McLaughlin was in jail on charges of first-degree burglary and grand larceny stemming from an alleged incident from September. His criminal record includes convictions on a weapon charge in 2006, an assault on a police officer while resisting arrest in 2007 and drug charges.

Clark said there is no indication that McLaughlin knew the woman whose home he broke into Tuesday. Investigators believe McLaughlin had armed himself with a footlong, metal knife-sharpening tool from the woman's property.

When McLaughlin broke into her back door, the woman shot him. He was taken by medical helicopter to Greenville Memorial Hospital, where he was pronounced dead of a gunshot wound to the head.

"This lady saved her own life because ... she got trained on how to use a gun to protect herself," Clark said.

No other inmates escaped.

Dill is facing additional charges connected to Tuesday's incident. He is charged with two counts of kidnapping, two counts of assault and battery, malicious damage to a jail, and strong armed robbery for taking an officer's keys and escaping.

One of the officers hurt during the inmates' escape is a woman with more than 16 years of experience at the prison, according to the Sheriff's Office. The other officer is a man who has worked there for more than nine years. The sheriff did not disclose the identities of the officers. He said their injuries are not life-threatening.

Clark would not identify the area of the prison where the attack took place, and would not disclose information about how many officers were working when it happened. He said he had "security reasons" for not releasing information related to the layout and staffing of the prison.

According to arrest warrants made public Tuesday, Dill and another inmate were able to "forcibly remove" a set of keys that the woman officer had with her, and they then locked her and the other injured officer in a secure part of the prison.

Clark said several of the inmates who did not escape tried immediately to help the injured officers.

"I think that lets you know that there is still some good in those inmates, and it speaks to the relationships that our officers had built with them," Clark said.

The prison was built in 1967 and has a capacity for 110 inmates. On the morning of the escape, the prison housed 76 inmates.

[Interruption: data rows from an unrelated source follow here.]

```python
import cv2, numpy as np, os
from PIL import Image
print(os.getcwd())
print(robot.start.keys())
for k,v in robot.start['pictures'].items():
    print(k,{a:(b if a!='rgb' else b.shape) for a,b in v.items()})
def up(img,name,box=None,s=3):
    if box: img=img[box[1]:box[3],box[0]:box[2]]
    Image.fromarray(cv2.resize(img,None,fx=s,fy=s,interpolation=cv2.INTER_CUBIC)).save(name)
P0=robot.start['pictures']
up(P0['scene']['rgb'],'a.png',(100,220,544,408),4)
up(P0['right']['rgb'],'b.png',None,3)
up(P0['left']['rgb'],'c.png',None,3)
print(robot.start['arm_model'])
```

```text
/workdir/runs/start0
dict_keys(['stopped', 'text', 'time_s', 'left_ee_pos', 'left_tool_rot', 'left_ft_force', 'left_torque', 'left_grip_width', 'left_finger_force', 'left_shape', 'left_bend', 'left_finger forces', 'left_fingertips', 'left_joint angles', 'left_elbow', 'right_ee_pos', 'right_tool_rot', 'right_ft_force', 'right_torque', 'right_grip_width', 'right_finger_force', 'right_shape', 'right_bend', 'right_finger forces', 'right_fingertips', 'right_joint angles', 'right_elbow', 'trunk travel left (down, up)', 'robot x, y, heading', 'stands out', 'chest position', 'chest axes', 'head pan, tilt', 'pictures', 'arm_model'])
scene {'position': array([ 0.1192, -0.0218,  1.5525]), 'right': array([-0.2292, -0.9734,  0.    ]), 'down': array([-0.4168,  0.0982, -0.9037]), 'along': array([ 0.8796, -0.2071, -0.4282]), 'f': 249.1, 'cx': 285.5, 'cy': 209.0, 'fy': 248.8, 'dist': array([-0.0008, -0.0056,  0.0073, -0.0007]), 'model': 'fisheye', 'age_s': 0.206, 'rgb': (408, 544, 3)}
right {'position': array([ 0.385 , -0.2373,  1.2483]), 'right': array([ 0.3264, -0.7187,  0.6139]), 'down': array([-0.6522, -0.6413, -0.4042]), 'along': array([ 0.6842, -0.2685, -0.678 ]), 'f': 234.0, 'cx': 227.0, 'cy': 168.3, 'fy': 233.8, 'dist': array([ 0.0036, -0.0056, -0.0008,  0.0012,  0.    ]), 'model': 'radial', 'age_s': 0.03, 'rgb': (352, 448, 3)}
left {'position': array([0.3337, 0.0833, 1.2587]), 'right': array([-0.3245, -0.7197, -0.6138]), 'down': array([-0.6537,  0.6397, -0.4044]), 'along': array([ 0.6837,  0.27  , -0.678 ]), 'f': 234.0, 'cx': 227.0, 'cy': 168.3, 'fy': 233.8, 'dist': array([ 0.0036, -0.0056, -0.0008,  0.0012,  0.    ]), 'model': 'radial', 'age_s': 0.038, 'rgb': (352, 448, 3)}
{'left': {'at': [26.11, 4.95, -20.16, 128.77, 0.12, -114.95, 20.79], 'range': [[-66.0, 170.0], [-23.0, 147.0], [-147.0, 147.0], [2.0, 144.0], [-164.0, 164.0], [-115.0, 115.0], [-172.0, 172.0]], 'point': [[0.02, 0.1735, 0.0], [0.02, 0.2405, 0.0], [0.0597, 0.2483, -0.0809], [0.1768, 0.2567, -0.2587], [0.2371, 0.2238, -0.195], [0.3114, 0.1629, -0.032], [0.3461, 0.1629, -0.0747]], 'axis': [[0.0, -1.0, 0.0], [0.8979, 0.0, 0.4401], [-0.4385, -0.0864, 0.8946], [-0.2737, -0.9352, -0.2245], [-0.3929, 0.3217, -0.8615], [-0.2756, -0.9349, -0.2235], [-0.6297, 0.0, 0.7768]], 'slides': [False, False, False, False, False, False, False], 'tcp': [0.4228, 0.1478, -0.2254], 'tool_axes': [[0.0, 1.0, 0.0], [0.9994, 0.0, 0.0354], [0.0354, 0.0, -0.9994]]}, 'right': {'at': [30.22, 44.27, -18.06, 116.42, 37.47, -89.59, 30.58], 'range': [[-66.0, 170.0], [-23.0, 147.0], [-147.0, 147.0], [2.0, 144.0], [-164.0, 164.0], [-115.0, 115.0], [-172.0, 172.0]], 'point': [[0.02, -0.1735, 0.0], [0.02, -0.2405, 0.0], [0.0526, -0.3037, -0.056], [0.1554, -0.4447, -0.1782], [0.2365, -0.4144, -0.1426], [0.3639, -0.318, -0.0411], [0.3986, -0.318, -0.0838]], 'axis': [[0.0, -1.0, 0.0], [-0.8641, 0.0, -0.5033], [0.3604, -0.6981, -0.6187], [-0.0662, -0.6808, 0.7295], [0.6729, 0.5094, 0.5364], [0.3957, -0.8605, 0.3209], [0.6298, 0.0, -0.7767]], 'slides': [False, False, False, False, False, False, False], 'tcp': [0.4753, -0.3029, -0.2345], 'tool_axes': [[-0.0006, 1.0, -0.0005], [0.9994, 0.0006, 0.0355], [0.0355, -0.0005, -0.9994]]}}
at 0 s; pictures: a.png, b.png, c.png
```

County officials had been working for years to try to deal with the increasing number of inmates in the county jail, which is separate from the prison. The U.S. Justice Department told county officials in 2014 that overcrowding at the jail had raised the stress levels of both the inmates and staff to the point where, it's “an event waiting to happen.”

An inmate sued the county after an April 2016 incident that sent two inmates to the hospital and resulted in assault charges against eight others. The suit was eventually dismissed. But when four new members of the County Council were elected shortly thereafter, the new jail project was moved up on the priority list.

A new jail is expected to be finished by sometime next year. Its price tag stood at just over $25 million in October, with a budget of up to $29 million to complete the jail. Its expected capacity is about 360 inmates.

Clark said Tuesday that the new jail will house inmates both from the county detention center and from the nearby prison.

"The new jail will be a lot better for security than what we have now," he said.

He said the county's new jail is expected to be finished next April or May.